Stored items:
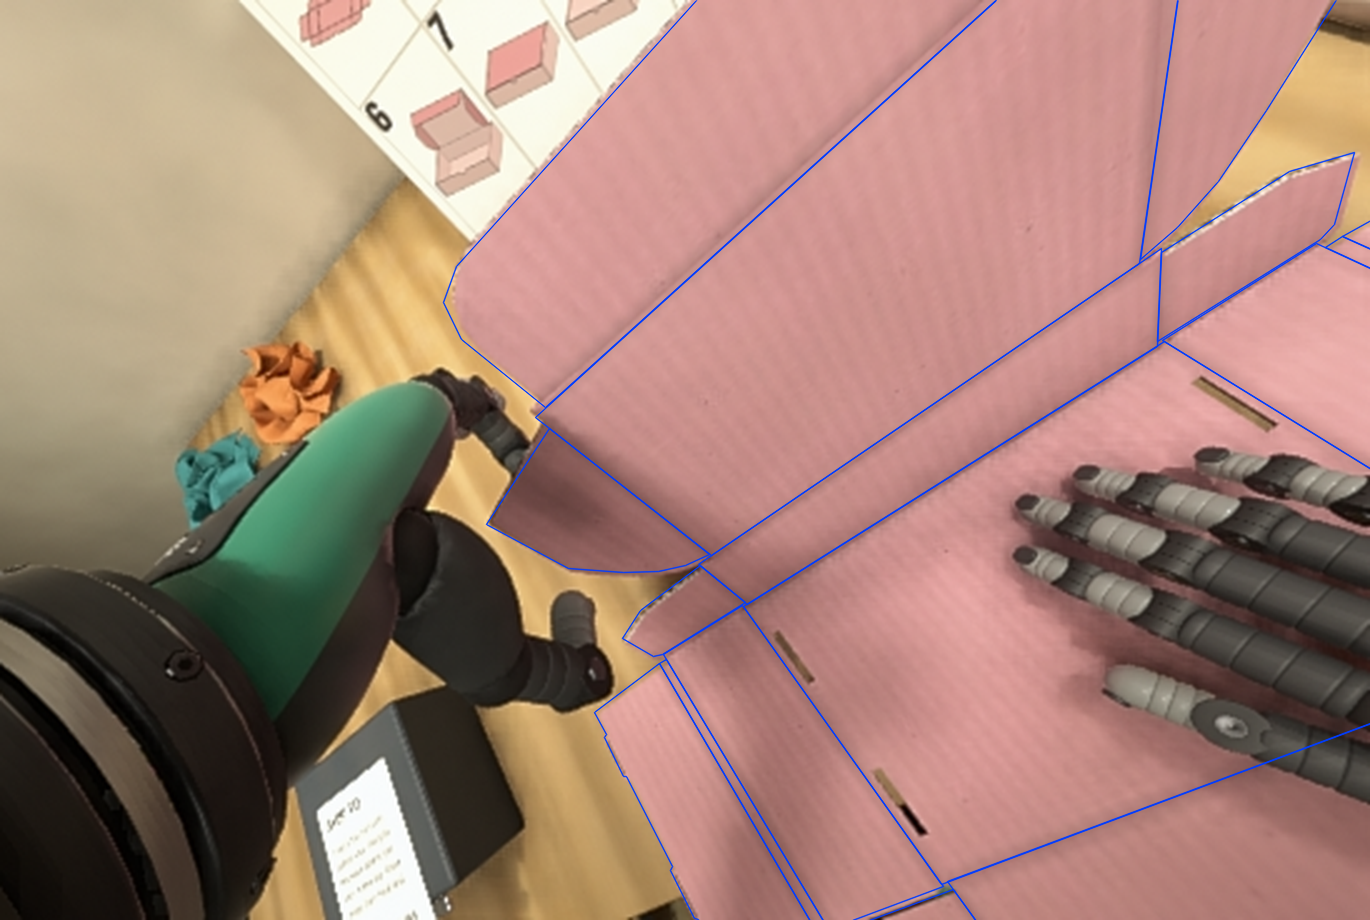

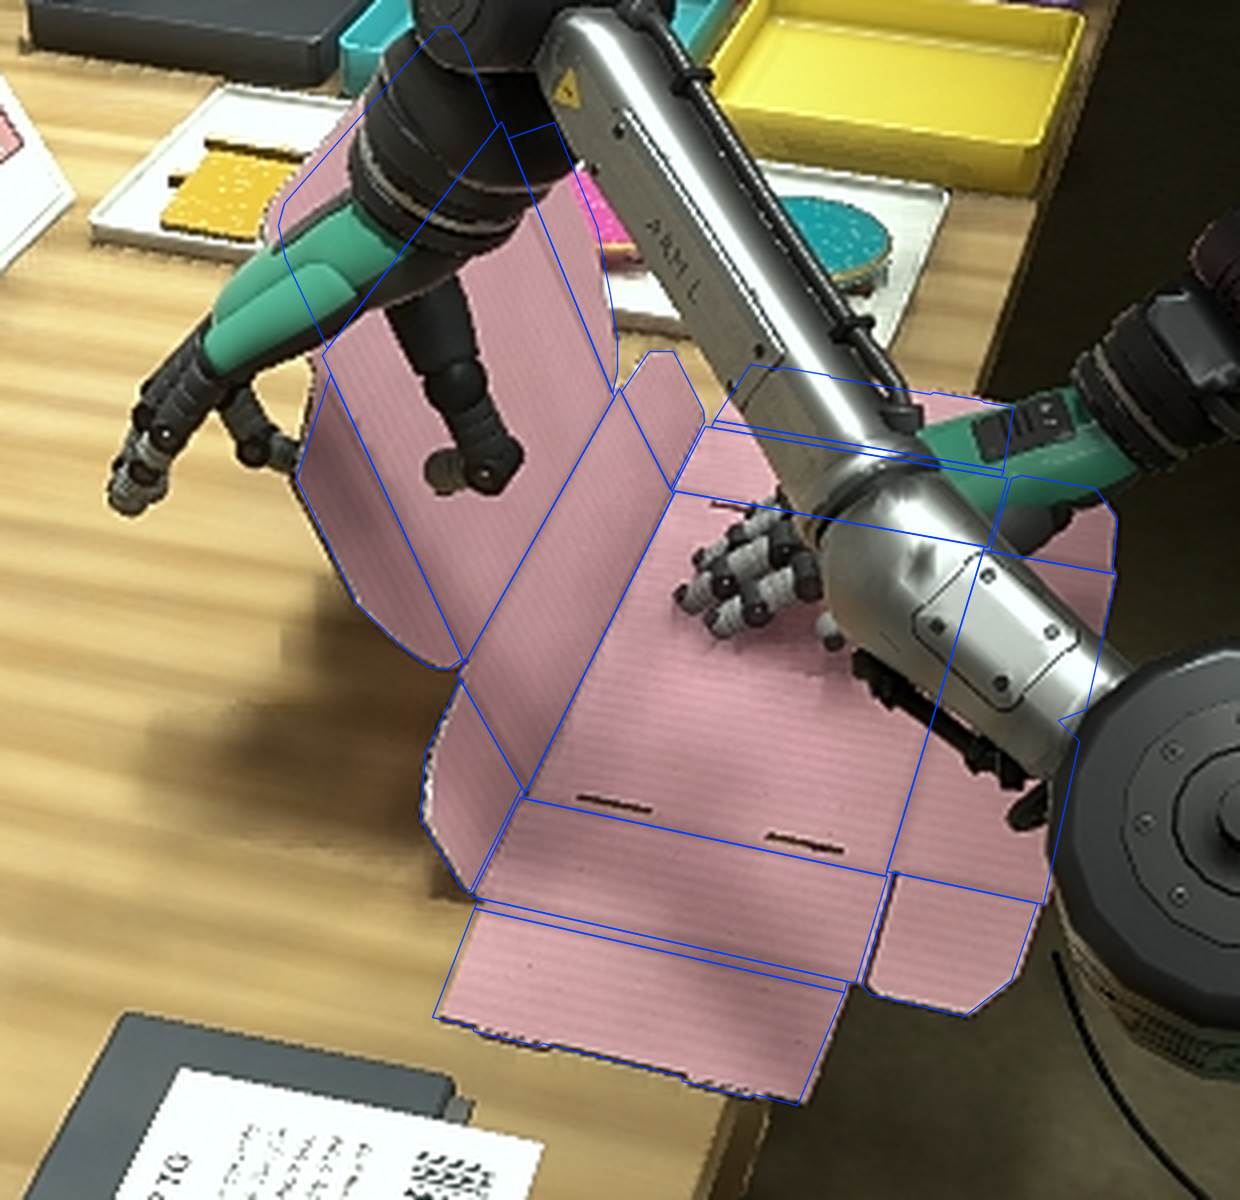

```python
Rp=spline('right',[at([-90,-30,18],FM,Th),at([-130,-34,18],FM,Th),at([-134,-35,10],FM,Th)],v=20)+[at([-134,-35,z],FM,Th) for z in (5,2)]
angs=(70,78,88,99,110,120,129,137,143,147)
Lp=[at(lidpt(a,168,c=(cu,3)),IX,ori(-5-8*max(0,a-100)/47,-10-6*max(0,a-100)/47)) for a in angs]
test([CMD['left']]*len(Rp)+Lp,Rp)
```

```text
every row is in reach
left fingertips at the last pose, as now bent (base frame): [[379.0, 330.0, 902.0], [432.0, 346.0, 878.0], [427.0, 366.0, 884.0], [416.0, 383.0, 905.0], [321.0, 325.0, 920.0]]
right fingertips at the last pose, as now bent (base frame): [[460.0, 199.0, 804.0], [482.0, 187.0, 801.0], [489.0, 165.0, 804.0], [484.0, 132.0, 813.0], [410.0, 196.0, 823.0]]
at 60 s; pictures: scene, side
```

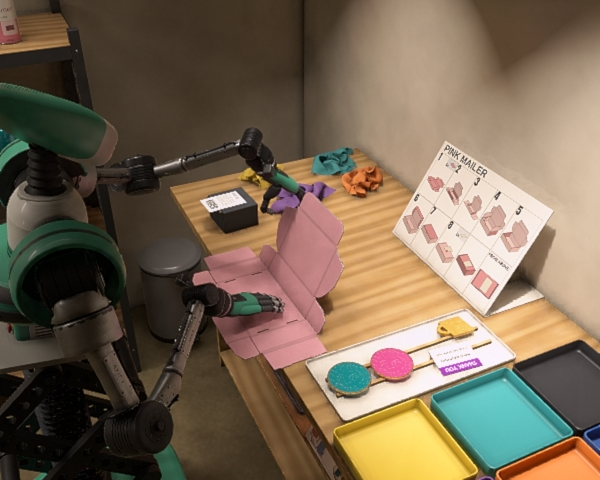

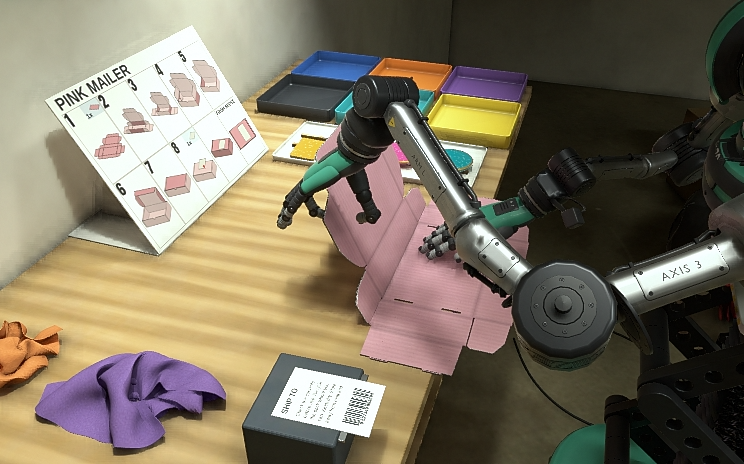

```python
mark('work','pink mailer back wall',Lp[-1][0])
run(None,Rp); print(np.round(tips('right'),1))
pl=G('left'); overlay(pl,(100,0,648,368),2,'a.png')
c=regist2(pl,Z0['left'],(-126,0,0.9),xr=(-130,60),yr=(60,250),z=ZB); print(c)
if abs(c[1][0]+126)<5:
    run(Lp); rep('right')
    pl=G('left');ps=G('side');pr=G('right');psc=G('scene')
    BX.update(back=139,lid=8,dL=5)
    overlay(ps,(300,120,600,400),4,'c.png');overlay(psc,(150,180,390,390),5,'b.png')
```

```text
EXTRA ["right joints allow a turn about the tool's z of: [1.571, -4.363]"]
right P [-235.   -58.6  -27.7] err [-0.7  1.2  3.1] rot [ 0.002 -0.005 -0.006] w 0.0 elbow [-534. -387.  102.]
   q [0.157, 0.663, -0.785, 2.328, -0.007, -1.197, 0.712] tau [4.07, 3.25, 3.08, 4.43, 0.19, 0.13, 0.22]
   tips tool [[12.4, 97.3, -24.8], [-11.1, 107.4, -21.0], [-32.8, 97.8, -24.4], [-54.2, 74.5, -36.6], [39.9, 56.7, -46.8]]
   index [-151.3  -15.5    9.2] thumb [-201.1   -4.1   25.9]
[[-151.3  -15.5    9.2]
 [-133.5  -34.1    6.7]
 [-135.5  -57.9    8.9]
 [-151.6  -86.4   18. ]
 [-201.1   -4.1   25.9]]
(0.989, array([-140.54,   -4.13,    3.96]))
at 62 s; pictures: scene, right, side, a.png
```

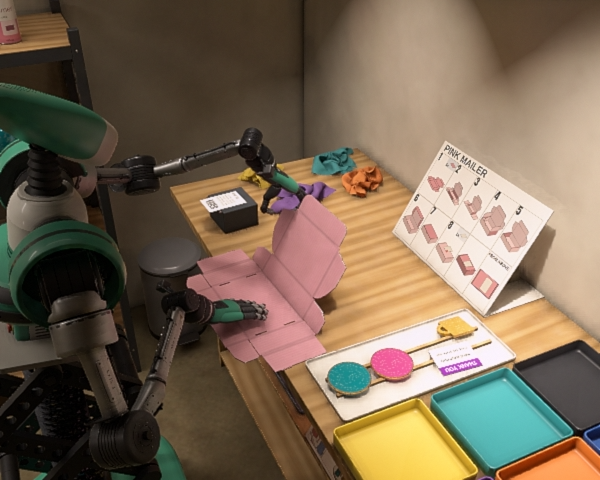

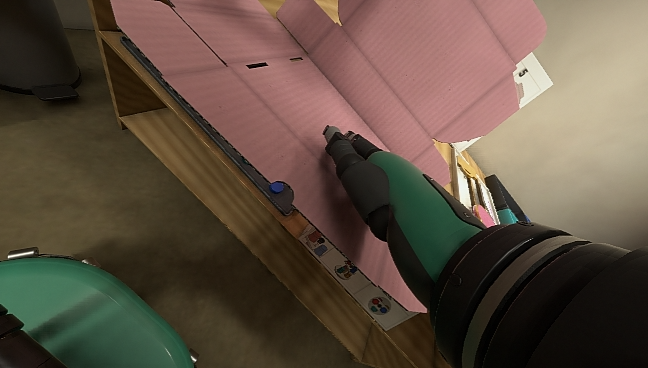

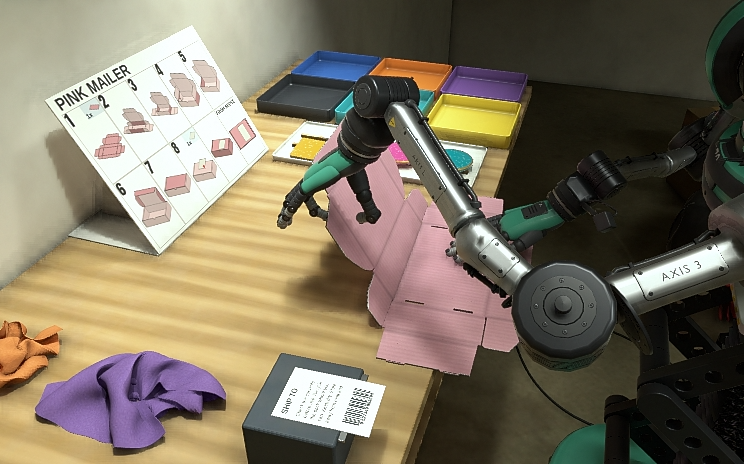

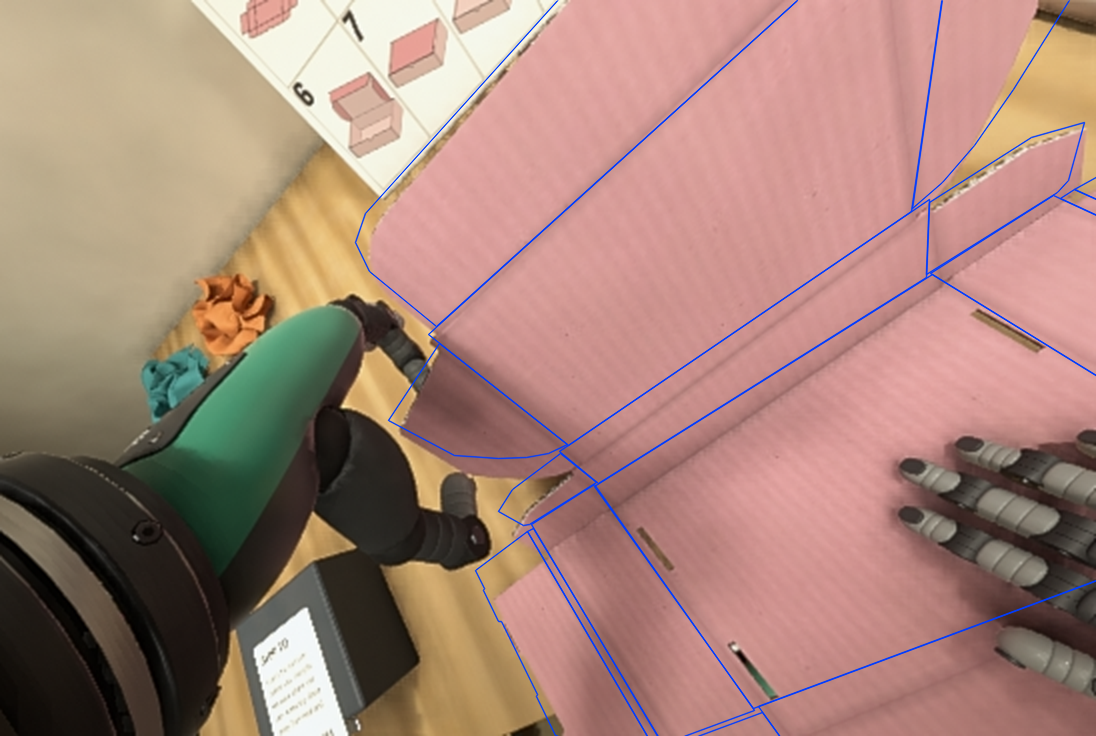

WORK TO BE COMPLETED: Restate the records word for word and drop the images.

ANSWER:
```python
Rp=spline('right',[at([-90,-30,18],FM,Th),at([-130,-34,18],FM,Th),at([-134,-35,10],FM,Th)],v=20)+[at([-134,-35,z],FM,Th) for z in (5,2)]
angs=(70,78,88,99,110,120,129,137,143,147)
Lp=[at(lidpt(a,168,c=(cu,3)),IX,ori(-5-8*max(0,a-100)/47,-10-6*max(0,a-100)/47)) for a in angs]
test([CMD['left']]*len(Rp)+Lp,Rp)
```

```text
every row is in reach
left fingertips at the last pose, as now bent (base frame): [[379.0, 330.0, 902.0], [432.0, 346.0, 878.0], [427.0, 366.0, 884.0], [416.0, 383.0, 905.0], [321.0, 325.0, 920.0]]
right fingertips at the last pose, as now bent (base frame): [[460.0, 199.0, 804.0], [482.0, 187.0, 801.0], [489.0, 165.0, 804.0], [484.0, 132.0, 813.0], [410.0, 196.0, 823.0]]
at 60 s; pictures: scene, side
```



```python
mark('work','pink mailer back wall',Lp[-1][0])
run(None,Rp); print(np.round(tips('right'),1))
pl=G('left'); overlay(pl,(100,0,648,368),2,'a.png')
c=regist2(pl,Z0['left'],(-126,0,0.9),xr=(-130,60),yr=(60,250),z=ZB); print(c)
if abs(c[1][0]+126)<5:
    run(Lp); rep('right')
    pl=G('left');ps=G('side');pr=G('right');psc=G('scene')
    BX.update(back=139,lid=8,dL=5)
    overlay(ps,(300,120,600,400),4,'c.png');overlay(psc,(150,180,390,390),5,'b.png')
```

```text
EXTRA ["right joints allow a turn about the tool's z of: [1.571, -4.363]"]
right P [-235.   -58.6  -27.7] err [-0.7  1.2  3.1] rot [ 0.002 -0.005 -0.006] w 0.0 elbow [-534. -387.  102.]
   q [0.157, 0.663, -0.785, 2.328, -0.007, -1.197, 0.712] tau [4.07, 3.25, 3.08, 4.43, 0.19, 0.13, 0.22]
   tips tool [[12.4, 97.3, -24.8], [-11.1, 107.4, -21.0], [-32.8, 97.8, -24.4], [-54.2, 74.5, -36.6], [39.9, 56.7, -46.8]]
   index [-151.3  -15.5    9.2] thumb [-201.1   -4.1   25.9]
[[-151.3  -15.5    9.2]
 [-133.5  -34.1    6.7]
 [-135.5  -57.9    8.9]
 [-151.6  -86.4   18. ]
 [-201.1   -4.1   25.9]]
(0.989, array([-140.54,   -4.13,    3.96]))
at 62 s; pictures: scene, right, side, a.png
```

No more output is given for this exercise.